An observation from this study that is both intriguing and worth pursuing is the consistency of functional changes in the rumen epithelium and the rumen epithelial bacteria. As mentioned above, results of PICRUSt suggested that the abundance of genes related to the immune system was increased in the rumen epithelial bacteria after the HG diets. Correspondingly, the immune responses that occurred in the rumen epithelium, such as a local inflammation and elevated expression of Toll-like receptor genes, have also been reported by previous studies (Chen et al. 2012; Dionissopoulos et al. 2012). Similarly, our results also indicated that the HG-fed goats had a higher relative abundance of genes from the energy metabolism family. This alteration corresponded to the upregulation of energy-demanding or energy-metabolizing events recorded in the rumen epithelium during HG feeding, such as rumen papillae proliferation, enhanced VFA absorption, and increased expression of vH+-ATPase (Shen et al. 2004; Penner et al. 2009; Kuzinski et al. 2012). These findings further demonstrated the close relationship between the rumen epithelial bacteria and the rumen epithelium. We can reasonably speculate that there is a synergistic effect between the functions of rumen epithelial bacteria and the rumen epithelium and also provide more direct evidence about the rumen epithelial bacteria contributing to the alterations in the rumen epithelium during HG feeding. However, without a doubt, the mechanisms behind these host–microbial interactions need further study.
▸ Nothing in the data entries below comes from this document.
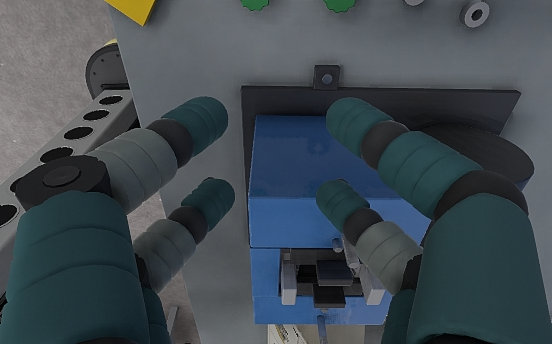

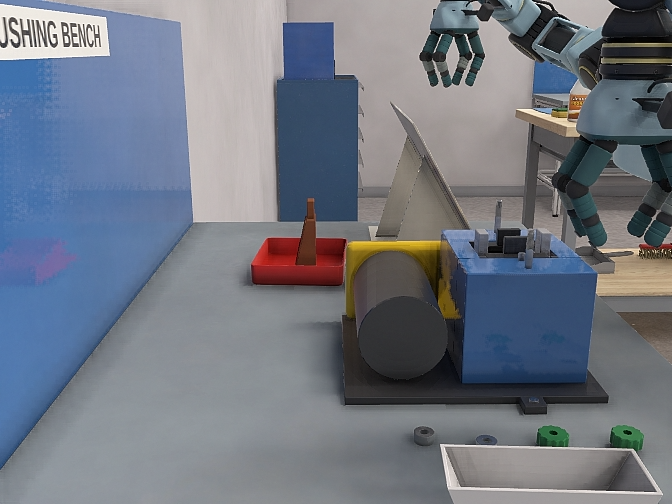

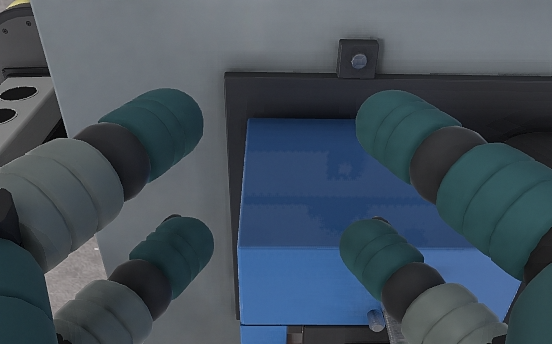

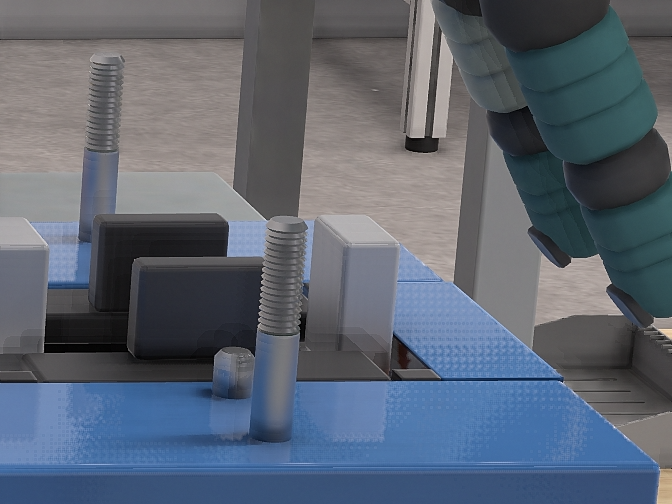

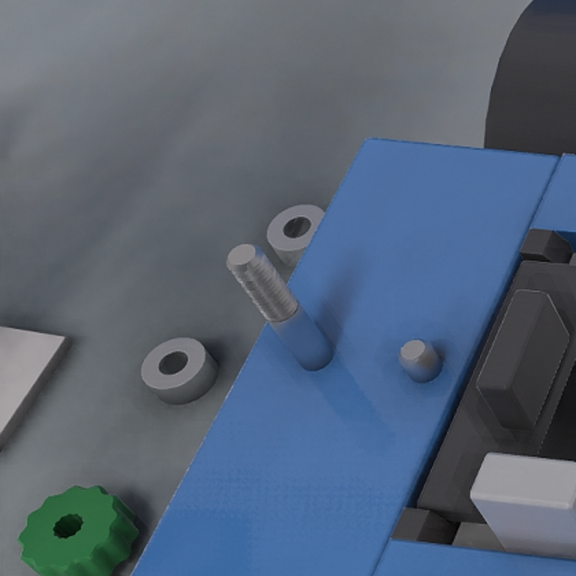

The exact mechanisms responsible for local inflammation are not clear. In this study, our results showed that pH was negatively correlated with the increased mRNA abundances of IL-1β and IL-6, while the concentration of LPS was significantly correlated with IL-1β. These results suggested that rumen pH and LPS level may play an important role in inducing local inflammation. Indeed, in human medical studies, the effects of high acidity and LPS accumulation on intestinal inflammation are well-documented (Mortensen and Clausen 1996; Maes et al. 2008). Thus, the decreased pH and elevated LPS concentration in rumen content from HG-fed goats may contribute to the occurrence of local inflammation, accompanying the secretion of pro-inflammatory cytokines in the rumen epithelium.

In conclusion, feeding goats HG diets resulted in an increase in the concentrations of VFAs and LPS and a decrease in rumen pH. Changes in rumen fermentation characteristics further led to a shift in rumen epithelial bacterial communities, which eventually resulted in rumen epithelial injuries.